Both smoking and drinking were seen as confirmation that an individual had left childhood behind them and that they had entered the world of adulthood. So teenagers, particularly youths, were motivated to indulge in these habits as soon as they could get away with it. As a result, nearly three quarters of men smoked as did almost half of women. The link between lung cancer and smoking had recently been discovered but this had not yet been translated into restrictions or controls. There was no ban on tobacco advertising nor were there health warnings on cigarette packets. People could smoke just about anywhere unless it was specifically forbidden such as in no-smoking railway carriages or the lower decks of buses. Cigarettes could not legally be sold to anyone under the age of 16 but this was very laxly enforced. Cynically tobacco companies provided affordable packs of five cigarettes targeted at children to spend their pocket money on. As a consequence most smokers started the habit in their early teens. Alcoholic drink was not quite so easy to come by as it could mostly be only found in off licences since most supermarkets did not yet stock it. Alcohol could only be sold to those over 18 but as with cigarettes this was very laxly enforced. Youths in the 16-17 age range would only be rarely challenged by bar staff. There was no concern then about binge drinking although public drunkenness was an offence. The government did not trouble itself recommending how many units of alcohol their citizens should consume each week. Illegal drugs were virtually unknown at this time.
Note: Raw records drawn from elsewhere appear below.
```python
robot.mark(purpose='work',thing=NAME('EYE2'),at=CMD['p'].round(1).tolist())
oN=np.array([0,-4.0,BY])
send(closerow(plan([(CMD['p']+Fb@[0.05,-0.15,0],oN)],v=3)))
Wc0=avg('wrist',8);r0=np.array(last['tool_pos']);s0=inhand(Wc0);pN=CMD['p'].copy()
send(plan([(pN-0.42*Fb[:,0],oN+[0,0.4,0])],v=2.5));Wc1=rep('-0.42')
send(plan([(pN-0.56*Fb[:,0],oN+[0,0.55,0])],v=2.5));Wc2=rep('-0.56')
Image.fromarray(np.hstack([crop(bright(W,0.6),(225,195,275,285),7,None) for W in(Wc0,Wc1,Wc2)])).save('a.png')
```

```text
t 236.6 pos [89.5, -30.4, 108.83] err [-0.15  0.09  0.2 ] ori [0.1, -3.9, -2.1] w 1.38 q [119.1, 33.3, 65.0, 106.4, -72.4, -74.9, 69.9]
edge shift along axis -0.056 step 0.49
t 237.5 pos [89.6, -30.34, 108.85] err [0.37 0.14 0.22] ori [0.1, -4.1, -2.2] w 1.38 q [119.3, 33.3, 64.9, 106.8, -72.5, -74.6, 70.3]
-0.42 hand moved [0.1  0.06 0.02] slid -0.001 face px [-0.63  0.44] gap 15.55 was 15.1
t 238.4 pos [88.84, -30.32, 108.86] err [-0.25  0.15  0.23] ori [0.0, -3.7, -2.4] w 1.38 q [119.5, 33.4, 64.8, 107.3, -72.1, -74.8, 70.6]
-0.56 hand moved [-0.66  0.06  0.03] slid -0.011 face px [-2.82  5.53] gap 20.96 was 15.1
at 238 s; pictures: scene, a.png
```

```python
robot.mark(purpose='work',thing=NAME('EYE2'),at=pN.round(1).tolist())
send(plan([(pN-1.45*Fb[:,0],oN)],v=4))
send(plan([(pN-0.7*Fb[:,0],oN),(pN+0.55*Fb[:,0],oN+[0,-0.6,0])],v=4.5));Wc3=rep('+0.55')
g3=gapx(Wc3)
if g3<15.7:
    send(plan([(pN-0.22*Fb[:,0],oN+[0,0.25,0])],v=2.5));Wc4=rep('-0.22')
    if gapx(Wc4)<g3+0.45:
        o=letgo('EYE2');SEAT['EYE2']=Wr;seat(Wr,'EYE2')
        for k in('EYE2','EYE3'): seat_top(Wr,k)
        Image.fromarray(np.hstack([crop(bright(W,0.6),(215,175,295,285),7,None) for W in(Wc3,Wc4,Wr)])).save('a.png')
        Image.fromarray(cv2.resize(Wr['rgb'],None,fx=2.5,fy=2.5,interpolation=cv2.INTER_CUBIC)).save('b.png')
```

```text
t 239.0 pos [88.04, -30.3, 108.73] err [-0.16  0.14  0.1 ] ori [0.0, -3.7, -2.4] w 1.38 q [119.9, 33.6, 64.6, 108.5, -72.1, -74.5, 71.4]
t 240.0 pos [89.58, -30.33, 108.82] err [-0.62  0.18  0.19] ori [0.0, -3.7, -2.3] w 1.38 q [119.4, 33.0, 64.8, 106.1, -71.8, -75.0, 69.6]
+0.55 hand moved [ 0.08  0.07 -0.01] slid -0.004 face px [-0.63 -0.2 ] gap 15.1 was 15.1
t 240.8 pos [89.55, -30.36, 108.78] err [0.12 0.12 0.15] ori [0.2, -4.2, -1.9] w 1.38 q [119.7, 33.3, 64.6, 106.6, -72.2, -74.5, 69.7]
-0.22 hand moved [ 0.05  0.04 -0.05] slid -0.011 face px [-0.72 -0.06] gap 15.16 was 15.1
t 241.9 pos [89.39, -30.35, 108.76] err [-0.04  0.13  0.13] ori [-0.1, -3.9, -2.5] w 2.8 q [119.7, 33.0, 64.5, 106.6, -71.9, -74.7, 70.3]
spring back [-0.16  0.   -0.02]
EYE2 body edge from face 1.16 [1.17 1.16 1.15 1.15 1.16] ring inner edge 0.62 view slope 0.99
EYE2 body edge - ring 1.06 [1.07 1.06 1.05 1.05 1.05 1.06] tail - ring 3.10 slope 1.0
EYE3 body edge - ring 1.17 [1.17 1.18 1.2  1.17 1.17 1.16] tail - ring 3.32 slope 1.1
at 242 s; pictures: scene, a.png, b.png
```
Concern for the environment had a low priority at the time although the recently introduced clean air legislation put an end to the notorious smogs which had affected London. Campaigning groups such as Greenpeace and Friends of the Earth had not yet been established. Absolutely nobody, including scientists, was worried about global warning, unsurprising as global temperatures had been falling for the previous 25 years despite a huge increase in CO2 emissions during that period. Instead, people at the time were petrified that the planet would be destroyed in a nuclear war, a fear that came dangerously close to being realised during the recent Cuban missile crisis.

This then is a brief synopsis of Britain in early 1963 before the liberal takeover moved into gear. It was a male dominated society that exuding smugness, self importance and inefficiency. Conservative prime ministers of the time were lampooned for their grouse moor image, a factor exploited by the new Labour leader Harold Wilson who was promising to harness 'the white heat of the technological revolution'. The conservative establishment would soon be holed below the waterline following the Profumo affair revelations. This allowed the forces of the left to credibly present themselves as a modern progressive force attacking an ossified privileged establishment. Indeed their early goals were both constructive and necessary, but in time they became dizzy with their own success, and above all they became convinced of their own moral superiority, and self righteousness became their default position. Instead of debating issues in an open minded manner they would attempt to hector, intimidate and silence opponents through the use of pejorative language. These developments will be explored in future blogs.